Okay on to the podcast episode… First, the outline
Grabbing a few quotes from the book to talk about while writing. Aiming for three.
“One of the greatest mistakes you can make in life is assuming all your thoughts are true.”
A lot of these thoughts are formed pretty early from parents and slowly the influence transfers from parents to friends.
A side quest…
“My life is dope and I do dope shit.”
This is not Jon Acuff’s quote (though he does have a cool life writing books and then talking about them). It’s from a Jimmy Fallon interview with Dave Chappelle where he talks about something Kanye said to him.
“I’m watching sketches that no one’s seen before. Because my life is dope and I do dope shit.”
(P.S. go take a moment to listen to Kanye’s “The Food” performance. And then his “Everything I Am” performance on SNL when he messes up and freestyles the rest.)
Okay I only meant to spend 8 minutes on this outline grabbing quotes but it’s one of those where connections come to mind. The Roots are Jimmy Fallon’s show band.
Questlove from The Roots has a book on creativity called Creative Quest. And here’s what he says about his other gig, DJing live shows. (I went to one of his sets at Brooklyn Bowl on Valentine’s Day when I was single so that was awesome/not awesome.)
Questlove talks about moving people with his music:
And in the same way, this is the sort of thing you can learn to do with your inner voice.
“I’ve got a wave of dread scheduled for this Saturday at 2 p.m.!” Is that what you did, or did those thoughts just show up unexpectedly, not at all connected to anything else you were doing at the time?

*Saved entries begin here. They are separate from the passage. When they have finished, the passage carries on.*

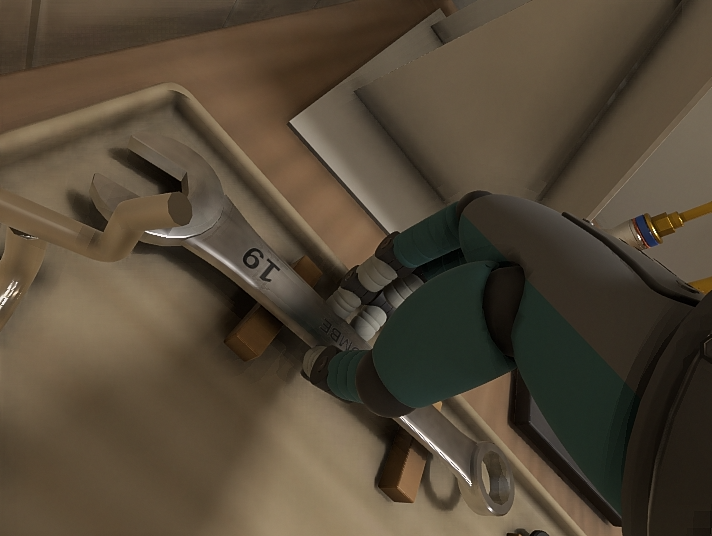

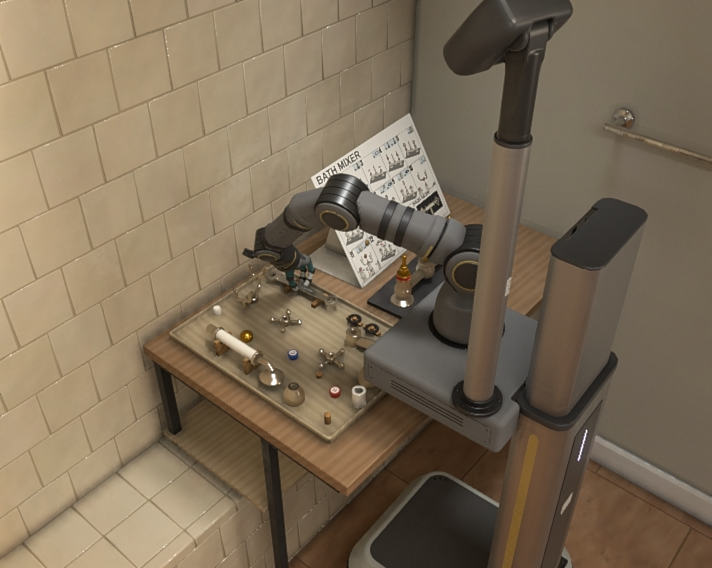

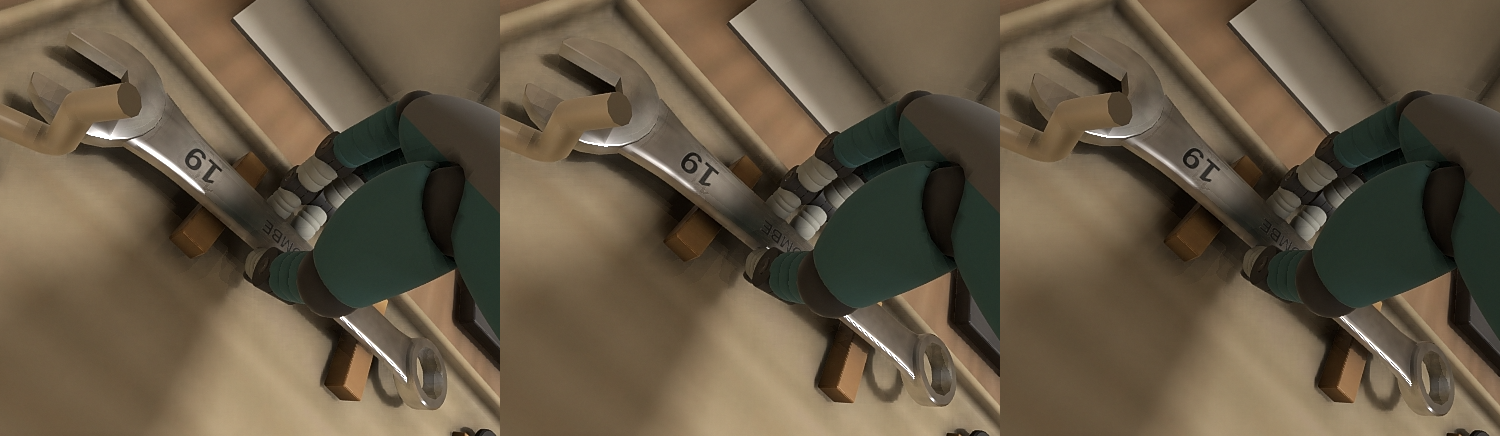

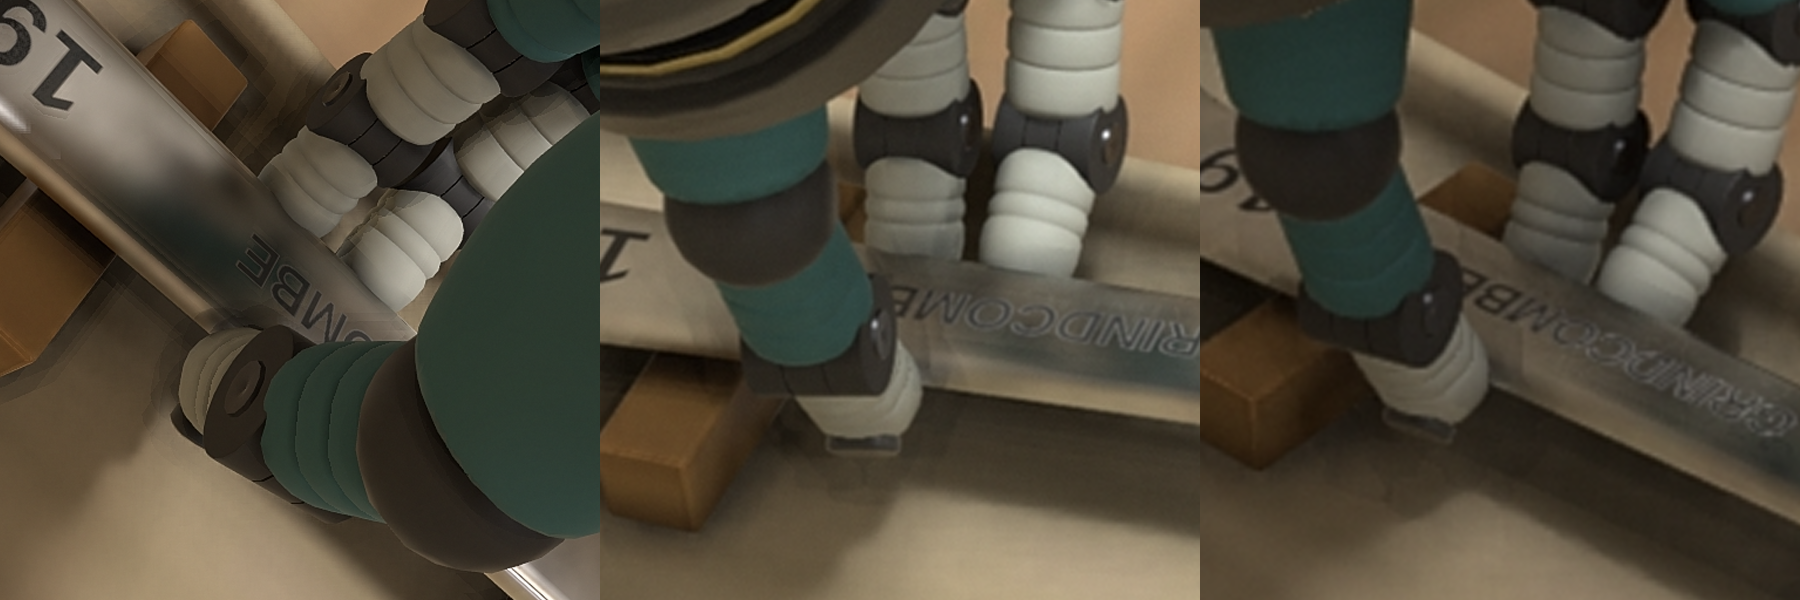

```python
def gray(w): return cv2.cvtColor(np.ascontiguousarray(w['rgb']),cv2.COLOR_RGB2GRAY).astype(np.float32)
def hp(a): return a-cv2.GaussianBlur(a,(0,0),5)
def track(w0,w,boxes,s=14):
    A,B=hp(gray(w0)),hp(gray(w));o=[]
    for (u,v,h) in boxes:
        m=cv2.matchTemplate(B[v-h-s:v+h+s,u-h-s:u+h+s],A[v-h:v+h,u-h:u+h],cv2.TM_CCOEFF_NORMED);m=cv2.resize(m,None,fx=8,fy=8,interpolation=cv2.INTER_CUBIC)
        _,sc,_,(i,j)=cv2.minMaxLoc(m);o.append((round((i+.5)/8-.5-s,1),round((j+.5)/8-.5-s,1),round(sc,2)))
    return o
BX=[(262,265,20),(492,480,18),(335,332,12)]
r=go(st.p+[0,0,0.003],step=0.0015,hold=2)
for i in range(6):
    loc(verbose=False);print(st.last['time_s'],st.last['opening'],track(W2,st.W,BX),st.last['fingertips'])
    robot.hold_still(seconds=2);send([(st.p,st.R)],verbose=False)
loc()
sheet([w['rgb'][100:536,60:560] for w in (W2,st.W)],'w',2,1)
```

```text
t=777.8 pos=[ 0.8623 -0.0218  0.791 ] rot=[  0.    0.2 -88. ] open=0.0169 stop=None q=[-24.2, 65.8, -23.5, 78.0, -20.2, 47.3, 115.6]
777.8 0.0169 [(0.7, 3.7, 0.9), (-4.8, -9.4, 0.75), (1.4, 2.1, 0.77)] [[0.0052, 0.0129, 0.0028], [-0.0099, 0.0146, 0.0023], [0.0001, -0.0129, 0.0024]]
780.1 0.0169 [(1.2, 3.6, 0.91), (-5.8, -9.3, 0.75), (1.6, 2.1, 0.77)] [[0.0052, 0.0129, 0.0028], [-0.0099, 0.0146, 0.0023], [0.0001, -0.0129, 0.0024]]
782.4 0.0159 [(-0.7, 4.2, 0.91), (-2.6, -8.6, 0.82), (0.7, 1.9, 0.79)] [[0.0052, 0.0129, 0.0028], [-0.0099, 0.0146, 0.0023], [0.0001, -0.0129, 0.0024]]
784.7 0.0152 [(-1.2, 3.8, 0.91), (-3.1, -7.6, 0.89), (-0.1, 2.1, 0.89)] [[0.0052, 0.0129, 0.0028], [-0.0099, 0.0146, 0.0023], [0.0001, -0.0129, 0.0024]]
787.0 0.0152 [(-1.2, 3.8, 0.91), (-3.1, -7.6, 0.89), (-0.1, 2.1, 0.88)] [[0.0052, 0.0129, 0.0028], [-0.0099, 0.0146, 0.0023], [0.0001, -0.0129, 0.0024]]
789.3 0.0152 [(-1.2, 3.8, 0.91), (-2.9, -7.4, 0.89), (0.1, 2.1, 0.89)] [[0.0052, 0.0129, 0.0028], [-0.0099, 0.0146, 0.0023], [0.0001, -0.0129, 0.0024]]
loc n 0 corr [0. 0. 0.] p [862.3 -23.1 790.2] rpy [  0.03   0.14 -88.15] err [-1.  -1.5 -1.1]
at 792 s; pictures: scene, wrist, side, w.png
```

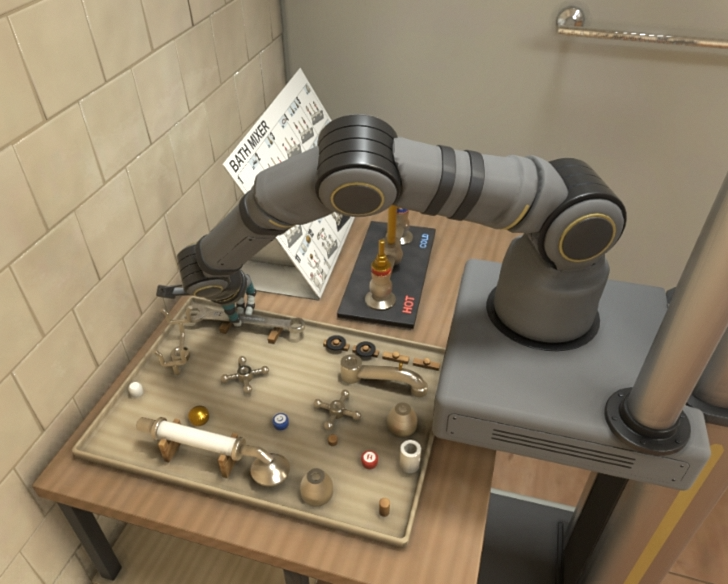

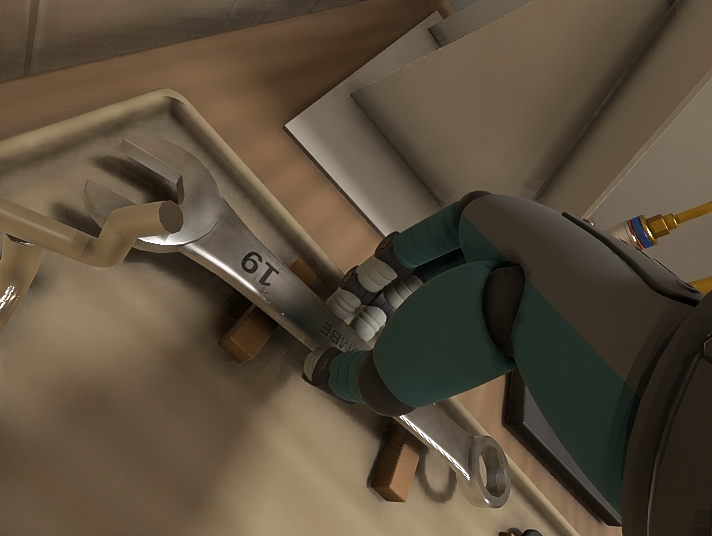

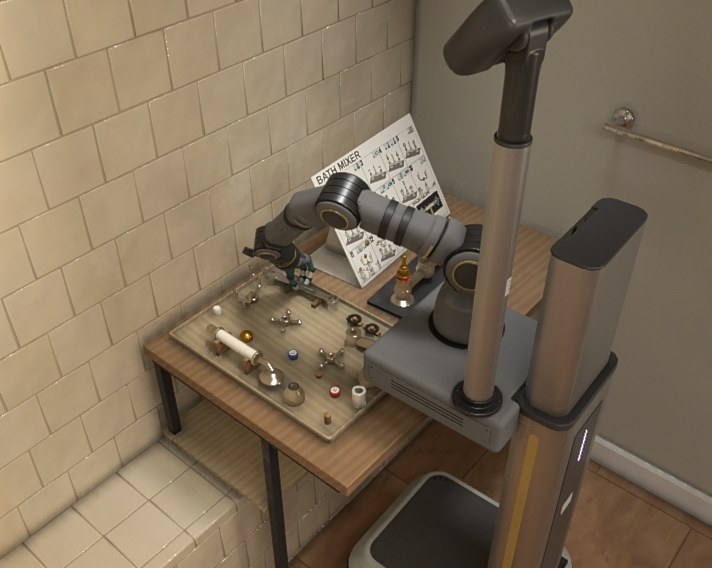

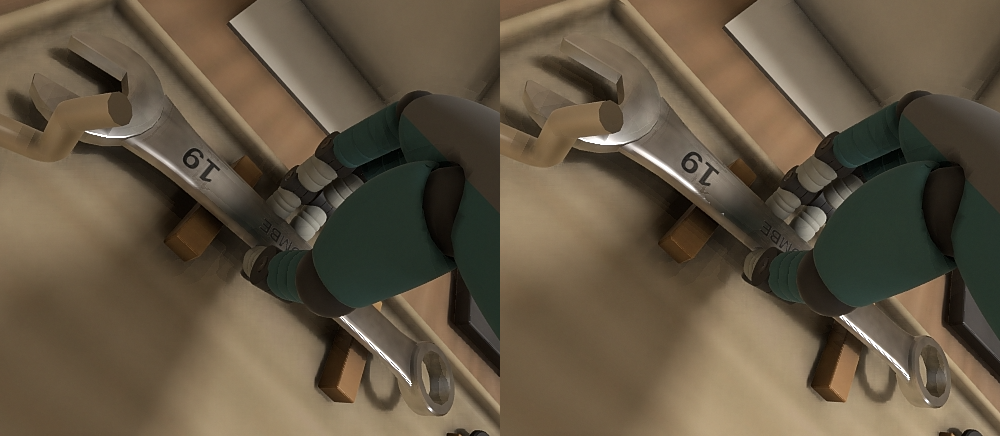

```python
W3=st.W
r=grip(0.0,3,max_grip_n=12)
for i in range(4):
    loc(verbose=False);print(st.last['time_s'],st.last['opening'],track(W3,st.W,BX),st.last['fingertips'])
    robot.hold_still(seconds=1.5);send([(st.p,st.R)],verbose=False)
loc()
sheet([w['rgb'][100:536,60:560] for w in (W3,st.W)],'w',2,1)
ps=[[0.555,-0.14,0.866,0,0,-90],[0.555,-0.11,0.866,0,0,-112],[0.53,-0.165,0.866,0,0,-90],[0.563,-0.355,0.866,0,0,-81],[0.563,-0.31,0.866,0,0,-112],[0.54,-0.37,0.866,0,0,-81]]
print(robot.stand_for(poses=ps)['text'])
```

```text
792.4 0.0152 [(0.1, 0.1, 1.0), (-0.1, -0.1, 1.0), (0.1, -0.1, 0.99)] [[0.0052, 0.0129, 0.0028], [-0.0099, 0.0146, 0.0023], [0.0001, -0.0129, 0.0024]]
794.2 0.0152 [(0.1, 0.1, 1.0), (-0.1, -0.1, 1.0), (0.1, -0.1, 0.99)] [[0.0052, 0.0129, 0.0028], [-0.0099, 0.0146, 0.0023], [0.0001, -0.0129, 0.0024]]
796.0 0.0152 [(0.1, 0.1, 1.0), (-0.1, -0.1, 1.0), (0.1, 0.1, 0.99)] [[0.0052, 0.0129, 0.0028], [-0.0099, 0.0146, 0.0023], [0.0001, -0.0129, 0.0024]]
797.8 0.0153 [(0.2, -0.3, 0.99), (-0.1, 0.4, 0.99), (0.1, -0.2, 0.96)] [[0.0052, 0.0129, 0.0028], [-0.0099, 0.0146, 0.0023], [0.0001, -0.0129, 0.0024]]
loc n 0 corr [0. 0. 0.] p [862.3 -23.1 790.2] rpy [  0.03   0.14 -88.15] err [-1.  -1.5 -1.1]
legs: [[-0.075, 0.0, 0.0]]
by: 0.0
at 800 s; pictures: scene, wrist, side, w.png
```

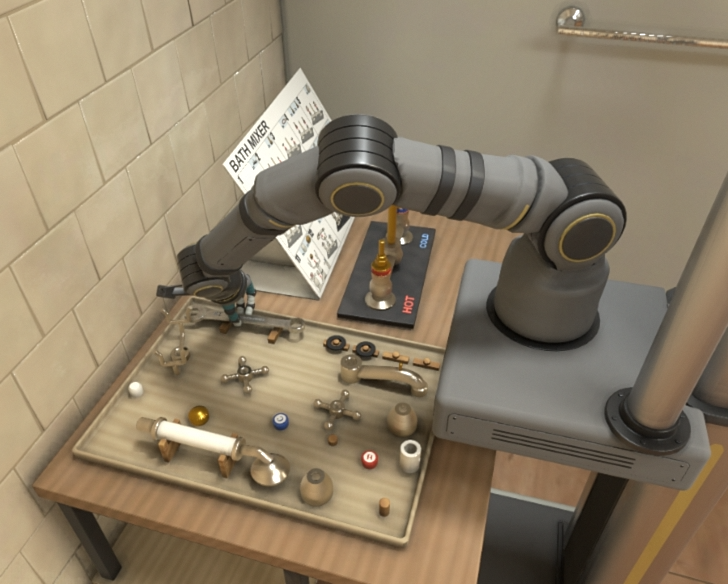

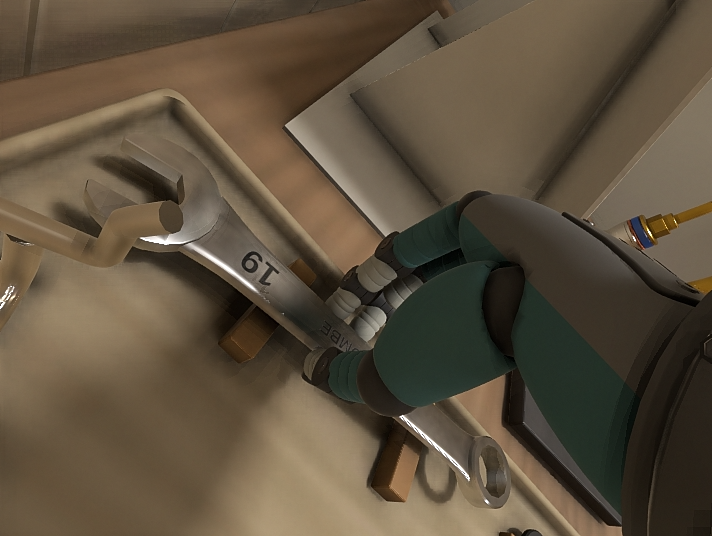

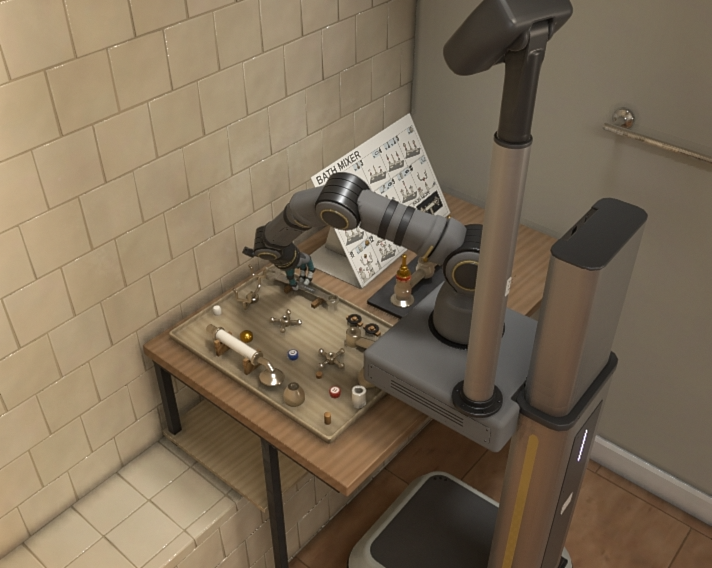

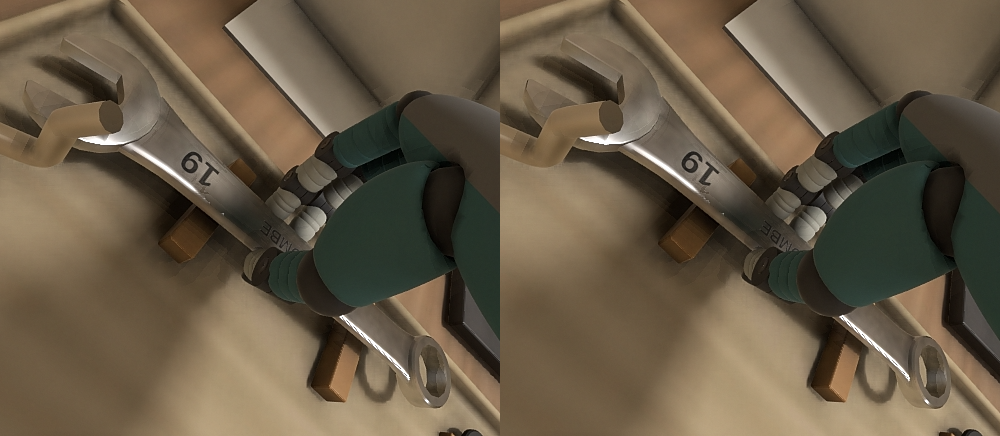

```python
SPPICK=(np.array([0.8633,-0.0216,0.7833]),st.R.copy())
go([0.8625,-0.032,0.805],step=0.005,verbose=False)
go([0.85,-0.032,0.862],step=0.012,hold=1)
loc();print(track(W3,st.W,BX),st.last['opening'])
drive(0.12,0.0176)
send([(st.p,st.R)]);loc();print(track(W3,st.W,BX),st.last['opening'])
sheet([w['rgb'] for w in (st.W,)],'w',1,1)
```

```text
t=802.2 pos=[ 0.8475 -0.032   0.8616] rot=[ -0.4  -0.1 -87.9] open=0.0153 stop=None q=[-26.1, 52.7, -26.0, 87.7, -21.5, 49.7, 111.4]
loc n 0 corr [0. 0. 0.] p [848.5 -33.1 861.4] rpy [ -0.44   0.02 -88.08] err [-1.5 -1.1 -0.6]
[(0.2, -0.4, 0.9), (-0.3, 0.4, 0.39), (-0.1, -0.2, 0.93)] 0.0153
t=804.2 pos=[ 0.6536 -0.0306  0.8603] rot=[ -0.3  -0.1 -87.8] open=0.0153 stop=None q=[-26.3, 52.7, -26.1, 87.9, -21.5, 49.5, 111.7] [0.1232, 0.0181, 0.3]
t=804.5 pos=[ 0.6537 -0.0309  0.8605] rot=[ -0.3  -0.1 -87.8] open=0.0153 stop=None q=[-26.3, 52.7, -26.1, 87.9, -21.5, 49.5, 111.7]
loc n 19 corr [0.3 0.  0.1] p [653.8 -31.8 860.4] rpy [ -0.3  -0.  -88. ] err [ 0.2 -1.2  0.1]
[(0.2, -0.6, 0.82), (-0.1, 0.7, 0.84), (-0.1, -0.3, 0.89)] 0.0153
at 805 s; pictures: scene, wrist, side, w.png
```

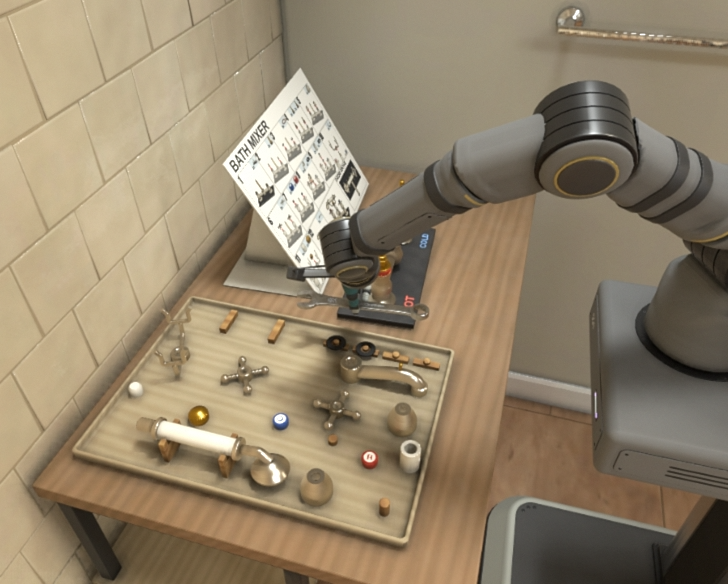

Those are called broken soundtracks, negative stories you tell yourself about yourself and your world. They play automatically without any invitation or effort from you. Fear does not take work. Doubt does not take work. Insecurity does not take work.
Retire Replace Repeat
Three actions to remember.
There are three actions to change your thoughts from a super problem into a superpower:
- Retire your broken soundtracks.
- Replace them with new ones.
- Repeat them until they’re as automatic as the old ones.
Retire. Replace. Repeat.
Similar to a bad habit, it’s hard to just turn the thing off cold turkey. You need to recognize it happening and then replace it. What’s triggering your negative thought and what’s a different true thought you can replace it with?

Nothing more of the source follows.